1919: In protest of the Rowlatt Acts that gave almost unlimited power to police and denied civil rights, Mahatma Gandhi called for a nationwide general strike, asking Indians to engage in nonviolent struggle---to observe a daylong fast and hold meetings to demand the repeal of the legislation.

1929: The Louisiana House of Representatives impeached Governor of Louisiana Huey P. Long on charges ranging from misuse of state funds to bribery and blasphemy. Lawmakers suspended the process when it became clear the state senate would not vote for it, and Long served out his term and even became a U.S. Senator.

1930: Mahatma Gandhi and his followers ended their 24-day Salt March protesting the steep salt tax levied by the ruling British Empire. On the shore of Dandi, Gandhi produced salt from sea water, breaking the British law establishing a monopoly on salt manufacture (“With this, I am shaking the foundations of the British Empire.”). Gandhi's non-violent protest galvanized civil disobedience in India and drew international attention to the independence movement.

1931: The first trial of the “Scottsboro Boys,” nine black youths charged with raping two white women, began just three weeks after their arrests. All had barely escaped lynching before their indictments. It was the first day any of the accused were allowed to consult an attorney. Although doctors found no evidence of sexual assault, after three rushed trials, the all-white, all-male juries found eight boys guilty and they were sentenced to death. The ninth and youngest boy, after a mistrial, languished in jail for six years before his release.

1934: Gestapo agents arrested 418 German Lutheran ministers on charges of misusing the pulpit for political reasons.

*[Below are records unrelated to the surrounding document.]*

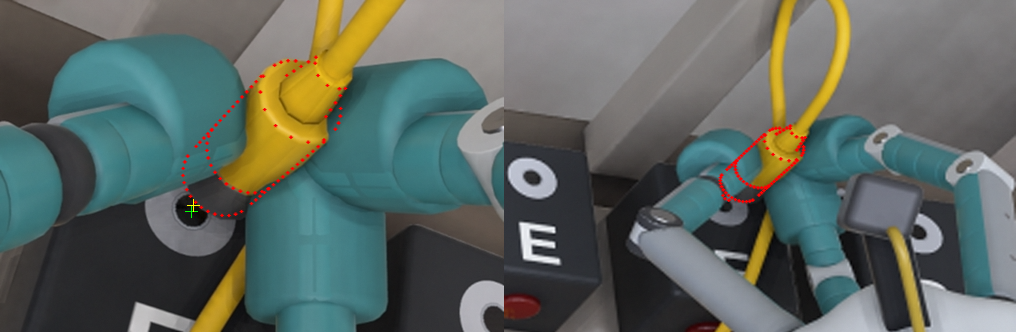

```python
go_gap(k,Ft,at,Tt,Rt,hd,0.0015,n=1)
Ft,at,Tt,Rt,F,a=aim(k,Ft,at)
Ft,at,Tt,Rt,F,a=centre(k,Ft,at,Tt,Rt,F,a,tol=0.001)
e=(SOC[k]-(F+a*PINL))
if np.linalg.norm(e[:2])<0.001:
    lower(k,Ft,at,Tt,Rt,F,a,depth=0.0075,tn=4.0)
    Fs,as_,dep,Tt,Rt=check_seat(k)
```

1968: Two days after the assassination of Martin Luther King, Jr., 6,700 National Guardsmen and 5,000 regular Army soldiers were deployed to help 10,500 police quell riots in Chicago. National Guard troops, Maryland state police, 5,000 Army corpsmen, and an infantry brigade were sent into Baltimore. In Washington, D.C, President Johnson had called in more than 13,000 federal troops and National Guardsmen when crowds overwhelmed the local police force on April 5. Violence erupted in more than 110 cities nationwide from April 4-11 before calm was restored. More than 40 people were killed and 2,500 injured. Some neighborhoods never fully recovered from the arson and looting.